Am J Physiol Renal Physiol. 2004 Jan;286(1):F144-51. doi: 10.1152/ajprenal.00205.2003. Epub 2003 Sep 9.
Recycling of urea within the renal medulla is known to play an important role in the capacity of the kidney to concentrate urine. This recycling occurs simultaneously through a tubular and a vascular route (i.e., through the loops of Henle and vasa recta, respectively). In the present study, transgenic mice with a selective deficiency in UT-B (the urea transporter protein expressed in descending vasa recta and red blood cells), were used to evaluate the specific contribution of vascular urea recycling to overall urine-concentrating ability (UCA). The renal handling of urea was studied in normal conditions and after acute or chronic alterations in urea excretion (acute urea loading or variations in protein intake, respectively). In normal conditions, UT-B null mice exhibited a 44% elevation in plasma urea (Purea), a normal creatinine clearance, but a 25% decrease in urea clearance, with no change in that of sodium and potassium. Acute urea loading induced a progressive increase in urinary urea concentration (Uurea) in wild-type mice and a subsequent improvement in their UCA in contrast to UT-B null mice, in which urinary osmolality and Uurea did not rise, due to the failure to accumulate urea in the medulla. With increasing protein intake (from 10 to 40% protein in diet, leading to a 5-fold increase in urea excretion), Purea was further increased in null mice while little change was observed in wild-type mice, and null mice were not able to increase Uurea as did wild-type mice. In conclusion, this study in UT-B-deficient mice reveals that countercurrent exchange of urea in renal medullary vessels and red blood cells accounts for a major part of the kidney's concentrating ability and for the adaptation of renal urea handling during a high-protein intake.

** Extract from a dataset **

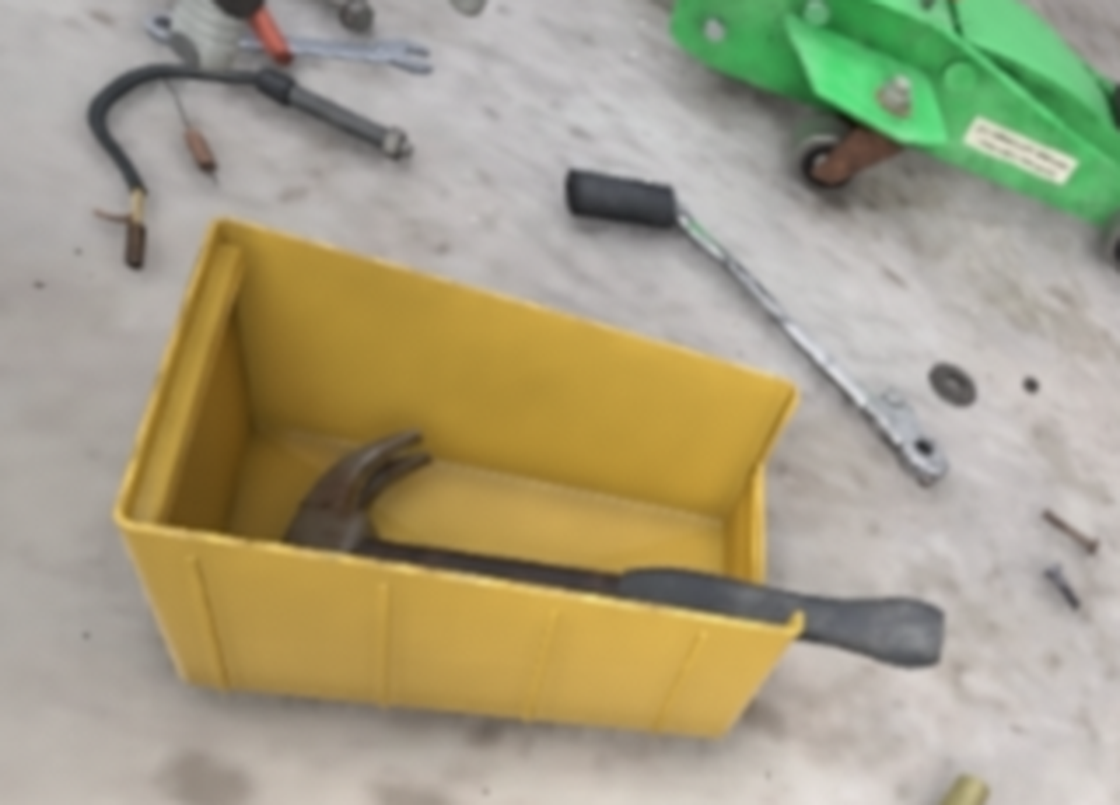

肾髓质内尿素的再循环在肾脏浓缩尿液的能力中起着重要作用,这一点已为人所知。这种再循环通过肾小管和血管两条途径同时发生(即分别通过髓袢和直小血管)。在本研究中,利用选择性缺乏UT-B(在直小血管降支和红细胞中表达的尿素转运蛋白)的转基因小鼠,来评估血管尿素再循环对整体尿液浓缩能力(UCA)的具体贡献。在正常条件下以及尿素排泄发生急性或慢性改变后(分别为急性尿素负荷或蛋白质摄入量变化),研究了尿素的肾脏处理情况。在正常条件下,UT-B基因敲除小鼠的血浆尿素(Purea)升高了44%,肌酐清除率正常,但尿素清除率下降了25%,而钠和钾的清除率没有变化。与UT-B基因敲除小鼠相比,急性尿素负荷使野生型小鼠的尿尿素浓度(Uurea)逐渐升高,随后其UCA得到改善,因为UT-B基因敲除小鼠由于髓质中无法积累尿素,尿渗透压和Uurea没有升高。随着蛋白质摄入量增加(饮食中蛋白质从10%增加到40%,导致尿素排泄增加5倍),基因敲除小鼠的Purea进一步升高,而野生型小鼠变化不大,并且基因敲除小鼠无法像野生型小鼠那样增加Uurea。总之,这项对UT-B缺陷小鼠的研究表明,肾髓质血管和红细胞中尿素的逆流交换占肾脏浓缩能力的主要部分,并且在高蛋白摄入期间参与了肾脏对尿素处理的适应性调节。